2.8.2. Determination of the thermal stability of immobilized lipase
To examine the irreversible thermo-inactivation of free and immobilized lipase, the enzyme solution was incubated at mentioned temperature for 3 h. At different time interval, samples were picked up and analyzed for residual activity.
Storage stabilities of the free and coated-MGO-magnetic CLEAs lipase were also investigated by incubating enzyme solutions in phosphate buffer (100 mM, pH 7.5) without substrate at 4 °C. Every 2 days, cMGO-CLEAs lipase was picked up by a magnetic and washed by distilled water. After that, the lipase activity in free and immobilized enzyme was measured as described previously. The remaining lipase activities were measured by counting the initial lipase activity as 100%.
2.8.3. Determination of Kinetic parameters
Kinetic factors of both free and coated-MGO-magnetic CLEAs lipase were examined using diverse concentrations of pNPP in phosphate buffer (100 mM, pH 7.0) at 45 °C. In both forms, 2 mg of lipase was used in each assay reaction. The amounts of Vmax, Km factors for free and coated-MGO-magnetic CLEAs lipase were considered from line Waver-Burk plot of the initial reaction rates equivalent to different substrate concentrations.
2.9. Biodiesel production
Enzymatic transesterification reactions were carried out by free and cMGO-CLEAs lipase and maintained for 48 h with a stirring speed of 160 rpm. The reaction consists of 0.4 g oil (oil from Ricinus communis), methanol (1:3 molar ratio between R. communis oil and methanol) and 0.2% enzyme (free or correspond lipase on support) (w/w, based on the oil weight, g). At diverse time intervals (6, 12, 24 and 28 h), 100 µl of reaction blend was picked up and diluted with the same volume of n-hexane solvent. Afterward, the sample was gathered and the upper layer (10 µL) was performed to gas chromatography (GC) investigation for biodiesel measurement (Ji et al., 2010; Wang et al., 2017; Malekabadi et al., 2018).
3. Results and discussion
3.1. Screening and identification of bacterial producing the methanol-tolerant lipase
Lipase producing bacteria were screened in enrichment culture medium supplemented with olive oil as a sole source of carbon. Furthermore, methanol (30%, v/v) was also used to acquire the methanol tolerant lipase. The clear area around the colonies on the tributyrin agar plate was evaluated as lipase production. The greatest lipolytic strains were also examined on the olive oil plate complemented with phenol red, as a pH indicator. Results showed this isolate was a strain which displayed the maximum pink area around the colony. The 16S rDNA gene of MG isolate was amplified and sequenced (Genbank Accession No. MF927590.1) and compared by BLAST investigation to other bacteria in the NCBI database. The results proposed a near relationship between MG10 isolate and the other members of the Enterobacter genus with a extreme sequence homology (99%) to Enterobacter cloacae. The phylogenetic tree (Fig. 1) designated that the strain MG10 was associated with Enterobacter species and used for the following study.
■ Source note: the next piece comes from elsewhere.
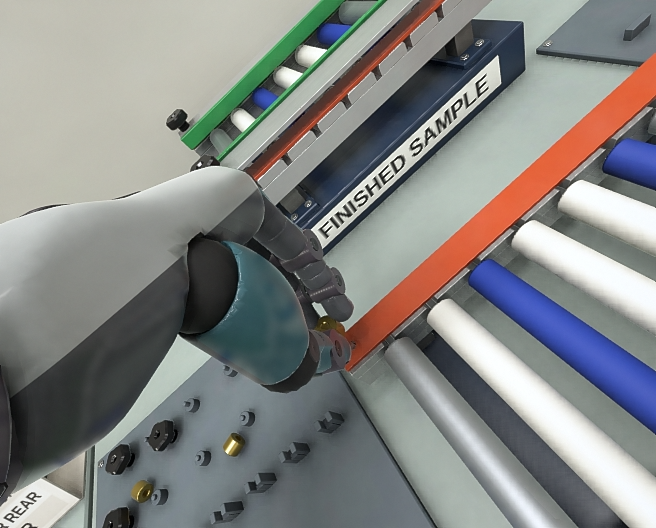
3.2. Purification and immobilization of the lipase
Cell free supernatant of MG10 stain was exposed to ammonium sulfate precipitation (85% saturation) and Q-sepharose chromatography. Lipase MG10 was eluted from the Q-Sepharose column with a 19.5-fold purification and a 38.1 % yield, and it displayed a specific activity of 442.6 U/mg. This yield of MG10 lipase was analogous to the lipase of S. maltophilia (33.9%) (Li et al., 2013) and lower than lipase from P. aeruginosa PseA (51.6%) (Gaur et al., 2008), but greater than lipase of B. licheniformis (8.4 %) (Sharma and Kanwar, 2017). SDS–PAGE analysis of the MG10 lipase shown that it has a single band about 33 kDa, which it is dissimilar with the other Enterobacter cloacae.
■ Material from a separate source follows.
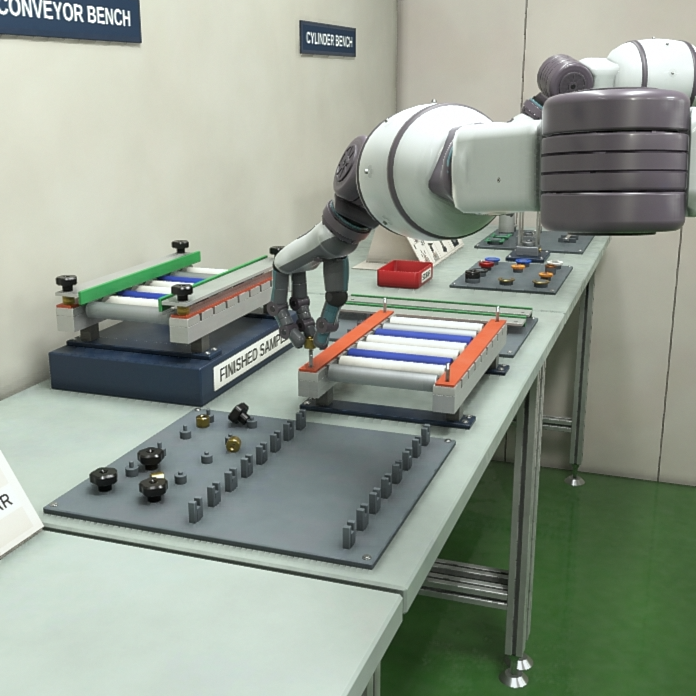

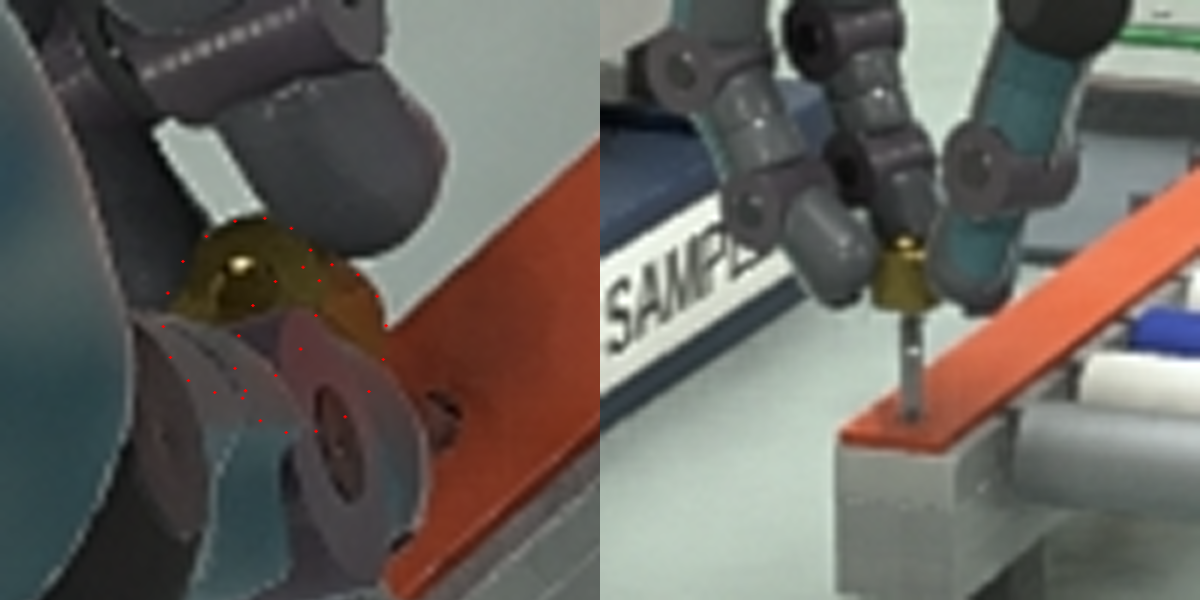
Results of protein measurement with Bradford technique displayed that protein loading on these coated magnetite nanomaterials was succeeded. Moreover, the results of determination of protein loading on these nanomaterials shown that, immobilization efficiency was achieved about 73%. mGO-CLEAs lipase was dispersed in phosphate buffer. After a magnet was positioned sidewise, mGO-CLEAs Lipase showed fast response (60 seconds) to the peripheral magnetic field. It incomes that the magnetic CLEAs-Lip particles were shown suitable magnetic concern even though layers of CLEAs-Lipase were covered on their surfaces, wherein it is significant in term of lipase immobilization.